- Native name: Rivière Trois Saumons Est (French)

Location
- Country: Canada
- Province: Quebec
- Region: Chaudière-Appalaches
- MRC: L'Islet Regional County Municipality

Physical characteristics
- Source: Forest streams
- • location: Saint-Damase-de-L'Islet
- • coordinates: 47°08′41″N 70°06′27″W﻿ / ﻿47.144845°N 70.107621°W
- • elevation: 415 metres (1,362 ft)
- Mouth: Trois Saumons River
- • location: Saint-Aubert
- • coordinates: 47°10′06″N 70°12′09″W﻿ / ﻿47.16833°N 70.2025°W
- • elevation: 136 metres (446 ft)
- Length: 18.2 kilometres (11.3 mi)

Basin features
- • left: (upstream) Ruisseau Creux, ruisseau à Bezeau
- • right: (upstream) Ruisseau Lapointe

= Trois Saumons East River =

River in MRC L'Islet in Quebec (Canada)

The Trois Saumons East River (French: Trois Saumons Est) river is a tributary of the east bank of the Trois Saumons River which flows to the south bank of the St. Lawrence River where it flows south-west of the village of Saint-Jean-Port-Joli and north-east of the village of L'Islet-sur-Mer.
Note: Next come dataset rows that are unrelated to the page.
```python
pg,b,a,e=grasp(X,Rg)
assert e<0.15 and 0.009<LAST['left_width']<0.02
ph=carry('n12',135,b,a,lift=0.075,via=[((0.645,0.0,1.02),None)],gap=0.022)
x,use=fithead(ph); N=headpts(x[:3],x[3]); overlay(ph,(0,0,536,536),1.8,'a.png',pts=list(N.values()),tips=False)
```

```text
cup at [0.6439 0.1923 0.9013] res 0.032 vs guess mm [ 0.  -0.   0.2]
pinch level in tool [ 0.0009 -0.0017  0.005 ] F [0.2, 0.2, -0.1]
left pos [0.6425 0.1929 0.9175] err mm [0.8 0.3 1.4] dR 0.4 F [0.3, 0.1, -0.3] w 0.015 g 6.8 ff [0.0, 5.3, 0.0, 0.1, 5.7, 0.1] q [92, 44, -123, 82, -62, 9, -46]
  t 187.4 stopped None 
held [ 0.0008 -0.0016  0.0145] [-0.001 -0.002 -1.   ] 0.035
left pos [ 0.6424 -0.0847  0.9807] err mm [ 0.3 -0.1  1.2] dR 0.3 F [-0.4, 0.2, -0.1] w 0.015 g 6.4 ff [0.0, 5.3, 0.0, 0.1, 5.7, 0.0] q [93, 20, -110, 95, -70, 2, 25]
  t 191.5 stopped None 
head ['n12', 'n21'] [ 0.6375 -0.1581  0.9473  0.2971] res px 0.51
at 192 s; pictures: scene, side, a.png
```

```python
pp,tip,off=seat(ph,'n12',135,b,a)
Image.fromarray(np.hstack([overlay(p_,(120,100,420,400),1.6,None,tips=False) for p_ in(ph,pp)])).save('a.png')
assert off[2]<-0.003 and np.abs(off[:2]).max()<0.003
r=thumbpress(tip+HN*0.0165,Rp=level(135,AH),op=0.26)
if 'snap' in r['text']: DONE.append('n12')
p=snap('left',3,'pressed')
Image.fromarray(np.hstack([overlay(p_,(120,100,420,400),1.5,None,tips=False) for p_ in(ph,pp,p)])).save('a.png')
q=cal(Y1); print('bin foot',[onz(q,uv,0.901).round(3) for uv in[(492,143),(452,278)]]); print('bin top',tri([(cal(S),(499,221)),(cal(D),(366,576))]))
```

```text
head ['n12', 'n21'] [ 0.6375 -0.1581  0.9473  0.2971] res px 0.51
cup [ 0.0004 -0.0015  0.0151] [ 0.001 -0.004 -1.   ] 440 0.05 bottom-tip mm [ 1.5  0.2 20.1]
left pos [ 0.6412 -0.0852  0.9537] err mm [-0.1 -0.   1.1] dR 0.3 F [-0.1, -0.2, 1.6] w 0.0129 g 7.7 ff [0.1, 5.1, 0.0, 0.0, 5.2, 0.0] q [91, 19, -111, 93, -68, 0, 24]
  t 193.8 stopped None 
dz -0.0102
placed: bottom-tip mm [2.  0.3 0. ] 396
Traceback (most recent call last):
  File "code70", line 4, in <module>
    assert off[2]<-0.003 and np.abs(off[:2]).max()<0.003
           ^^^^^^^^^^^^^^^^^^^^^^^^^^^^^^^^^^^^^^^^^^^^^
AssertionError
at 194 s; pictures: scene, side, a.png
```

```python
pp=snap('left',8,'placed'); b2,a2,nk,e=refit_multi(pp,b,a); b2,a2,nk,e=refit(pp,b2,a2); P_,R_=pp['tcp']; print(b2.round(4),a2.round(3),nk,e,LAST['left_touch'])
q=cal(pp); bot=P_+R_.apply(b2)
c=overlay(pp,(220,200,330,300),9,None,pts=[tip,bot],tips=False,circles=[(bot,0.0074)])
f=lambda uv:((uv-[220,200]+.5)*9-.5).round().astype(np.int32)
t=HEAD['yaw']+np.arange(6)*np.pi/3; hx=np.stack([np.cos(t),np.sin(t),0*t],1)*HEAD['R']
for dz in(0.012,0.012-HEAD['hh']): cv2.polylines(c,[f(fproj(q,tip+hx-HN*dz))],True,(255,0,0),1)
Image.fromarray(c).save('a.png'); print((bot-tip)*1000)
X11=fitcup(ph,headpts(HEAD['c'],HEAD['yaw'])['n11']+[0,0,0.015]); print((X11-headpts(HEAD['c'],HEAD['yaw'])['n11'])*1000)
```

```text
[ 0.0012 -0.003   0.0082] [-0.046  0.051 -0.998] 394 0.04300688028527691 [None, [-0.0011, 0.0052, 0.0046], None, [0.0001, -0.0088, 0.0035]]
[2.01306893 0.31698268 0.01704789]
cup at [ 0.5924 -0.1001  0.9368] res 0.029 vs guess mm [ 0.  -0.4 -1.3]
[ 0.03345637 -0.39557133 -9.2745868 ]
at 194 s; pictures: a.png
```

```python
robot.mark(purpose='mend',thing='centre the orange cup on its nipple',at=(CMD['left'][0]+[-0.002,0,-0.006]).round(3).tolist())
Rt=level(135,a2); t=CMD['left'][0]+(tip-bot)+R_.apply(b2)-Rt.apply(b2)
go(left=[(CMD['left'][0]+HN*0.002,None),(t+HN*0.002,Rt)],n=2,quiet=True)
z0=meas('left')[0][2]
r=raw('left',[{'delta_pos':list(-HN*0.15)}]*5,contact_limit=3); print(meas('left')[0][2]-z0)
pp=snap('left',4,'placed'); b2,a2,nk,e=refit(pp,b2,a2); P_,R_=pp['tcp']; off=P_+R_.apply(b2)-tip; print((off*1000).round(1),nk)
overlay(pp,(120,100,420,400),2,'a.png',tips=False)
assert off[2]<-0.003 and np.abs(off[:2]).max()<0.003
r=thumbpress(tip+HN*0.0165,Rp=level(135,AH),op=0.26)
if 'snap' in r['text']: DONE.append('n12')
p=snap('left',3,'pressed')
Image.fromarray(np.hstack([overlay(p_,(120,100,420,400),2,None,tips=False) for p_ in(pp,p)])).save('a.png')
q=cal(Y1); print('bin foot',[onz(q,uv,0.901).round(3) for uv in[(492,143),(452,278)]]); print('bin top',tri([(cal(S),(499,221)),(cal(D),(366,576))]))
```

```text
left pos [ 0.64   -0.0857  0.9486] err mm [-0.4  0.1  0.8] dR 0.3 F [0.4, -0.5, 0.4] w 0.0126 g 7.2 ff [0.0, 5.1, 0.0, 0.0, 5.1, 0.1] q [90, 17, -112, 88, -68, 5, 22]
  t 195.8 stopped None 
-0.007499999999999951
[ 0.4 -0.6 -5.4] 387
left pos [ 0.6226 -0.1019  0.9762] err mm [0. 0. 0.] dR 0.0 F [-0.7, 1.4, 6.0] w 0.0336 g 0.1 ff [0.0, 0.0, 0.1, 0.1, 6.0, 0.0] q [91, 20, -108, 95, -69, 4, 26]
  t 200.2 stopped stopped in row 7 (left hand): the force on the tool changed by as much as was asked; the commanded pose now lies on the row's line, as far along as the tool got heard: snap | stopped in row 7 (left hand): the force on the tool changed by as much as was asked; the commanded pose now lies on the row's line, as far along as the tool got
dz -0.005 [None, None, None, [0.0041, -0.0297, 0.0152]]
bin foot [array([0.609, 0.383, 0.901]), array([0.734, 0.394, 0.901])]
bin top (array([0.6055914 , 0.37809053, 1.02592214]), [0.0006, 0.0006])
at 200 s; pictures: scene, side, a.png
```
The Trois Saumons Est river flows through the municipalities of Saint-Damase-de-L'Islet and Saint-Aubert, in the L'Islet Regional County Municipality, in the administrative region of Chaudière-Appalaches, in Quebec, in Canada.

== Geography ==
The Trois Saumons Est river has its source on the eastern slope of the mountain designated "Le Pain de Sucre" which overlooks the eastern part of Trois Saumons lake (length: 5.5 km; altitude: 434 m), located in the municipality of Saint-Aubert. This mountain stream-fed spring is located 3.2 km east of Trois Saumons lake, 13.4 km south-east of the south shore of St. Lawrence River, 5.9 km south of the center of the village of Saint-Damase-de-L'Islet.

From its source, the Trois Saumons Est River flows over 18.2 km.

The Trois Saumons Est River flows onto the east bank of the Trois Saumons River, west of Route 204. This confluence is located 1.7 km southeast of the center from the village of Saint-Aubert and 7.1 km to the south-east of the center of the village of Saint-Jean-Port-Joli.

== Toponymy ==
The toponym Rivière Trois Saumons Est was formalized on December 5, 1968, at the Commission de toponymie du Québec.